The first advantage of the Tiger Squads was their mobility: though traditional police forces were restricted to a geographical area, the new divisions could bring law and order across the French territory as a whole, working hand-in-hand with local units. That is the reason why they got equipped with modern cars as early as 1910, at a time police officers still rode horses or bikes! Plus, they also used the telephone and telegraph to communicate with one another, and were trained to French martial arts.

Boxe-francaise
Nope, French martial arts do not include one where the main goal is to flee the battlefield as quickly as possible. Actually, Tiger Squads’ recruits were trained to savate (known today as French boxing) and canne de combat, a martial art where fighters use a sort of walking stick as a deadly weapon. (Photo: Wikipedia, CC BY-SA 3.0)
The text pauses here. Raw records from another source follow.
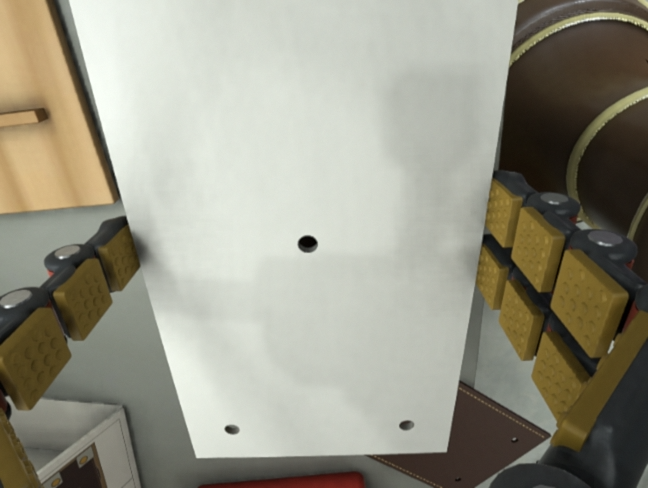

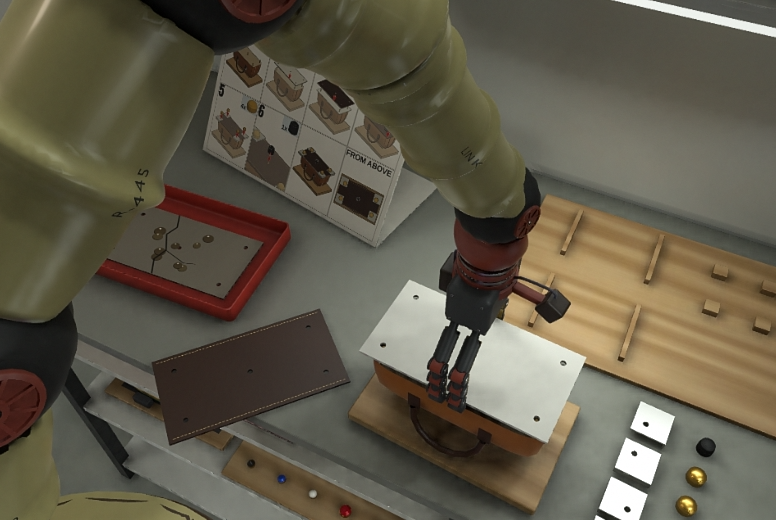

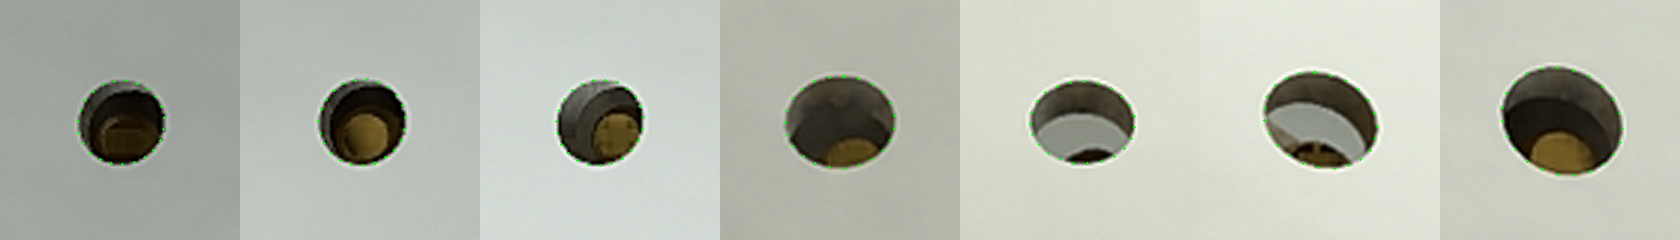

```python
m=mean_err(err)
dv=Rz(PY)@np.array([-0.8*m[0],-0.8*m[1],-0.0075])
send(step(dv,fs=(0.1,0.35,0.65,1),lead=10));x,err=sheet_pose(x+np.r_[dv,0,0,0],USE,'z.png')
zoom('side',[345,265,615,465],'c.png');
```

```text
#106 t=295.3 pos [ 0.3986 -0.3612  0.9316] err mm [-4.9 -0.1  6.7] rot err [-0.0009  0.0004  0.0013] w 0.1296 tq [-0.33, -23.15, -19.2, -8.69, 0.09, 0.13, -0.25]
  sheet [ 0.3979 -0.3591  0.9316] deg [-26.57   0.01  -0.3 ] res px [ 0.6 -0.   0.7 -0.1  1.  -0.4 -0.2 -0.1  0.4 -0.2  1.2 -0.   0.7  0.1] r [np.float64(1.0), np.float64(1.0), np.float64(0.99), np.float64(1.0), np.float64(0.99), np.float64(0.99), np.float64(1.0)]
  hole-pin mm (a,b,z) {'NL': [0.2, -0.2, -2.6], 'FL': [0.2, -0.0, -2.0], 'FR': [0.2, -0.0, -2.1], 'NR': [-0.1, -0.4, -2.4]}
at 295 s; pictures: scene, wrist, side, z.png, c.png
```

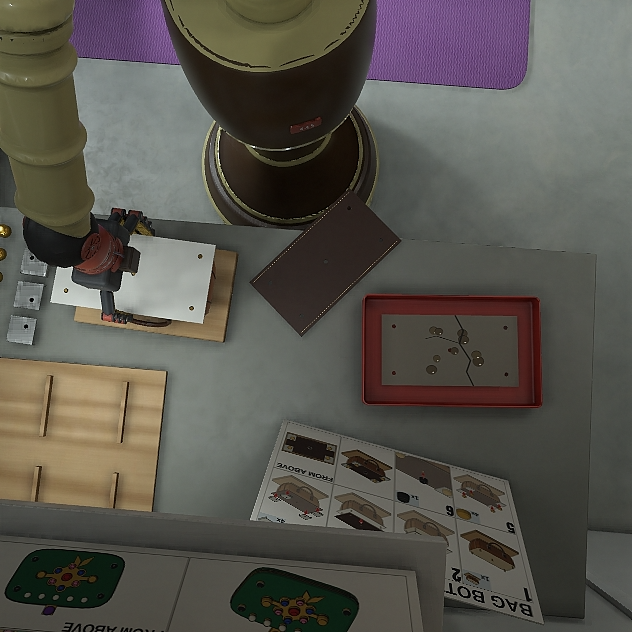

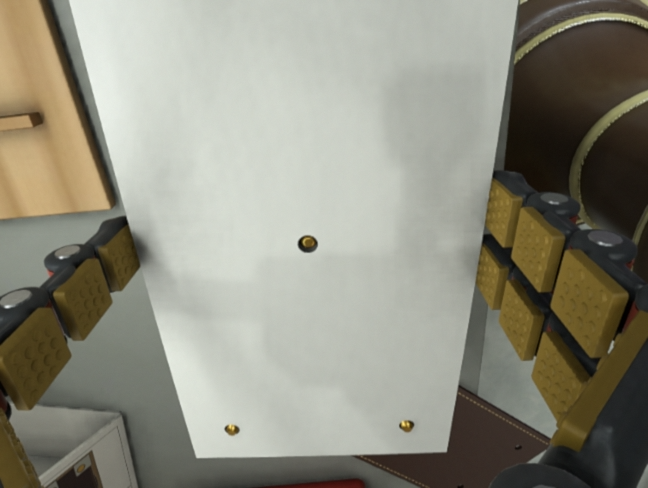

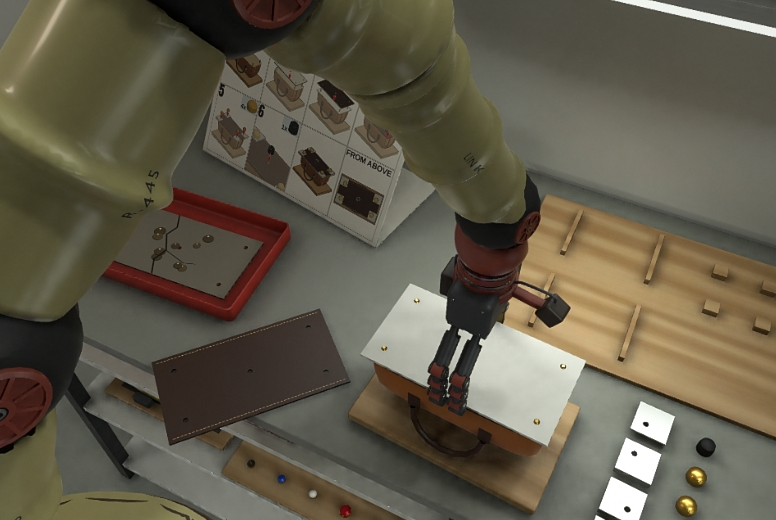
Breakthroughs in terms of criminology also helped Tiger units to take off: a few years before, a discreet copyist at the HQs of the Parisian police had been tasked to ease the process of criminal identification. Doing so, Alphonse Bertillon discovered that a small sample of measurements (size of the nose, of the feet, shape of the ears…) could confirm a culprit’s identity – a process known as anthropometrics. Despite many doubts arising about his mental condition, the system soon got widespread across the world’s top investigation office.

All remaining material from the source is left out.